How to structure resource groups

There are several common ways to organize subscriptions and resource groups. The first, unfortunately common, model is “chaos.” If this word describes your environment, don’t give up. We’ve seen many organizations go through these growing pains and wrangled their environments into working order.

Then, there’s organization by application. For example, a payroll or billing application would align to a single Azure subscription, with resource groups for each environment—development, testing, staging and so on—rolled up underneath that subscription.

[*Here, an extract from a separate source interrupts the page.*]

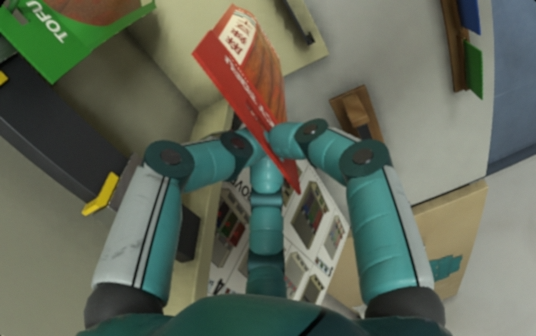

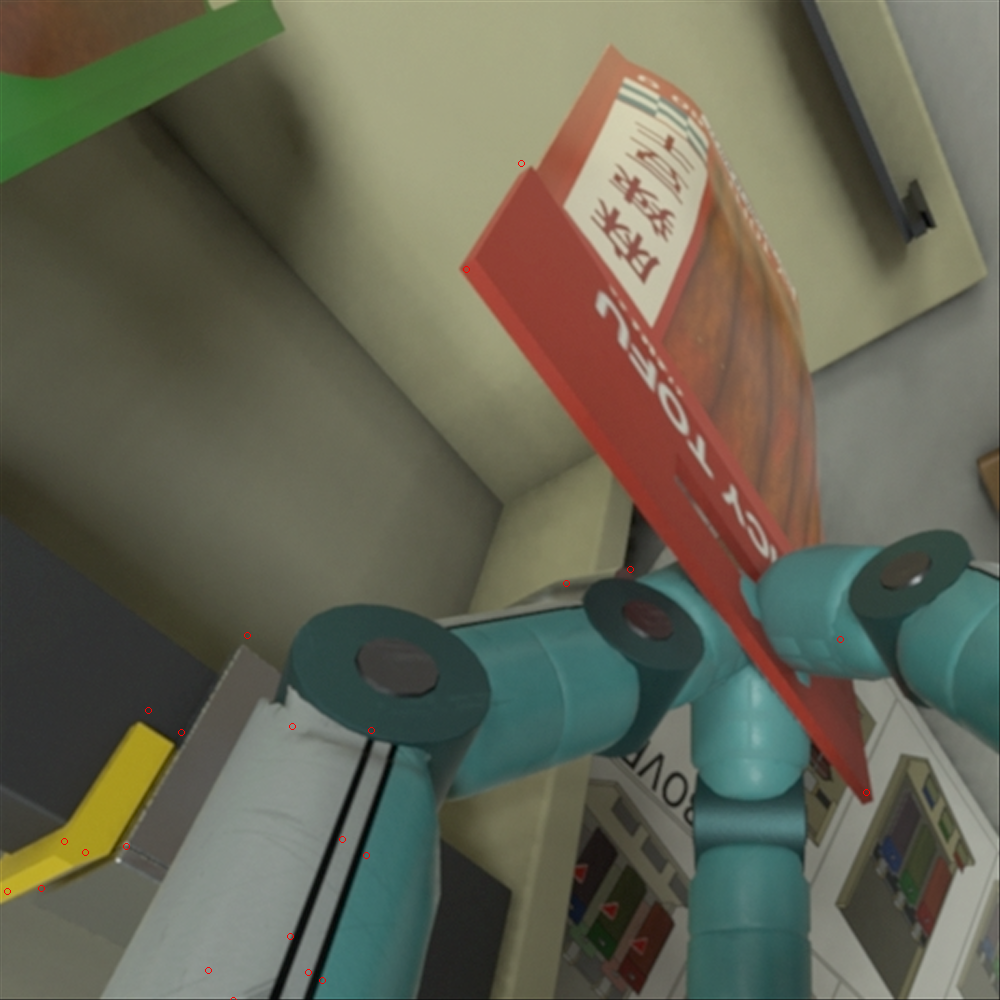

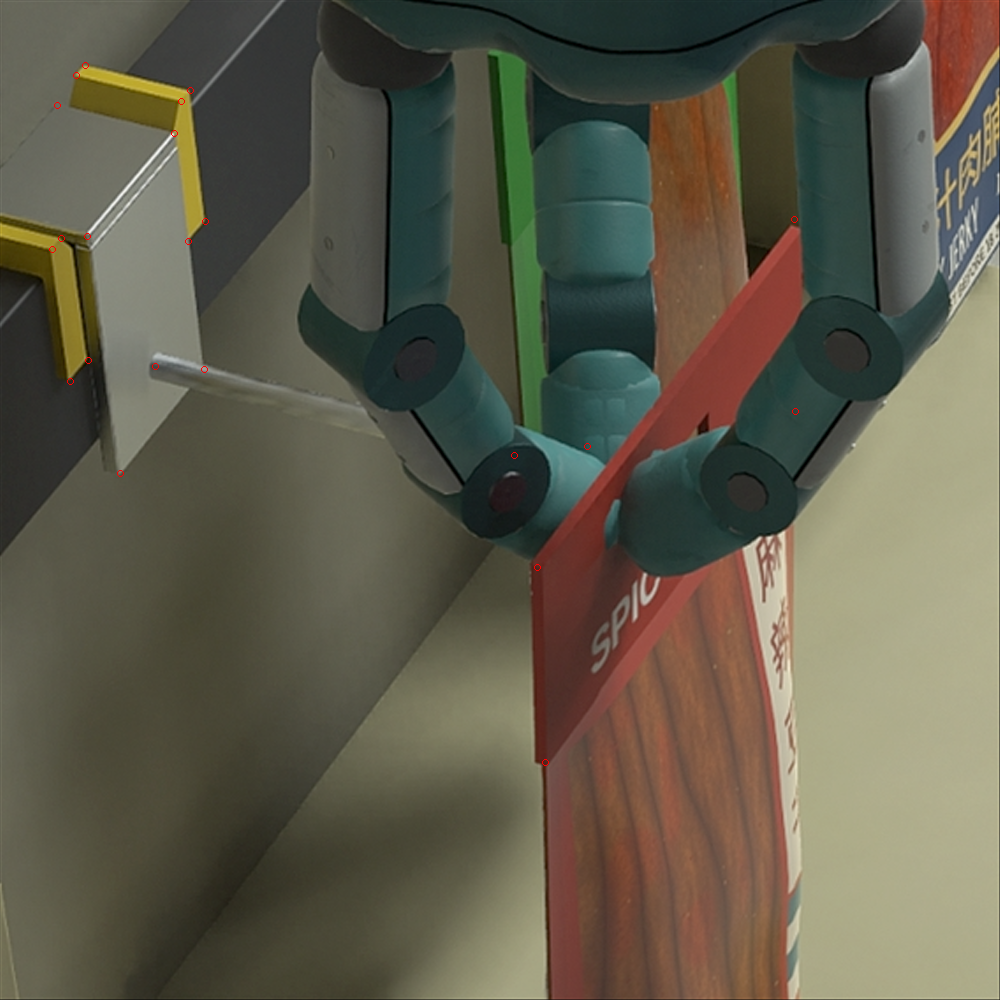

We frequently see a by-environment organizational structure in place. In this case, there’s a single subscription for all of production, one for development and one for testing with resource groups aligning to each application underneath it.  The most mature way to organize is by business unit or service unit—the model that gives ownership of resources to corporate functions. For example, the finance department would have a subscription and the marketing department another. Underneath those subscriptions would be the resource groups corresponding to each application.

Manage your resources at the next level

Azure resource groups and other structures native to the cloud providers allow you to organize and govern cloud resources effectively. After you create the foundation and use Azure resource groups to provide you with the needed segmentation and alignment to your line of business and the applications they run, the next step is to start to effectively match your resources to application demand. By doing so, you’ll be able to maximize application performance while optimizing your resource costs. 

Assuring application performance and optimizing your cloud is beyond human scale—which is why we’ve dedicated our mission at IBM to managing the performance, compliance and cost of any application, on any cloud, at any scale.

The Turbonomic software allows you to visualize the parent and child relationship between subscriptions and resource groups more easily. This ability helps visually map out the framework your organization has implemented, allowing you to view your infrastructure in the application contexts you already built out. The Turbonomic software will automatically discover all the associated Azure subscriptions, their resources groups and the resources within each group, including Azure VMs, Azure managed disks, Azure SQL Servers, as well as any reserved instances (RIs), either shared RIs or scoped to a subscription or a resource group. The Turbonomic software will then analyze the utilization of each resource and start generating optimization actions. The view here shows a breakdown of a single Azure subscription and several Azure resource groups under it, the pending optimization actions per resource group, and potential savings from the actions.

Furthermore, Turbonomic software includes a powerful optimization modeling engine designed to allow clients to model different scenarios against the cloud environment in a safe sandbox mode. For example, simulate the impact of Azure Reserved VM Instance inventory utilization after rightsizing the workloads in a resource group versus without rightsizing the workloads.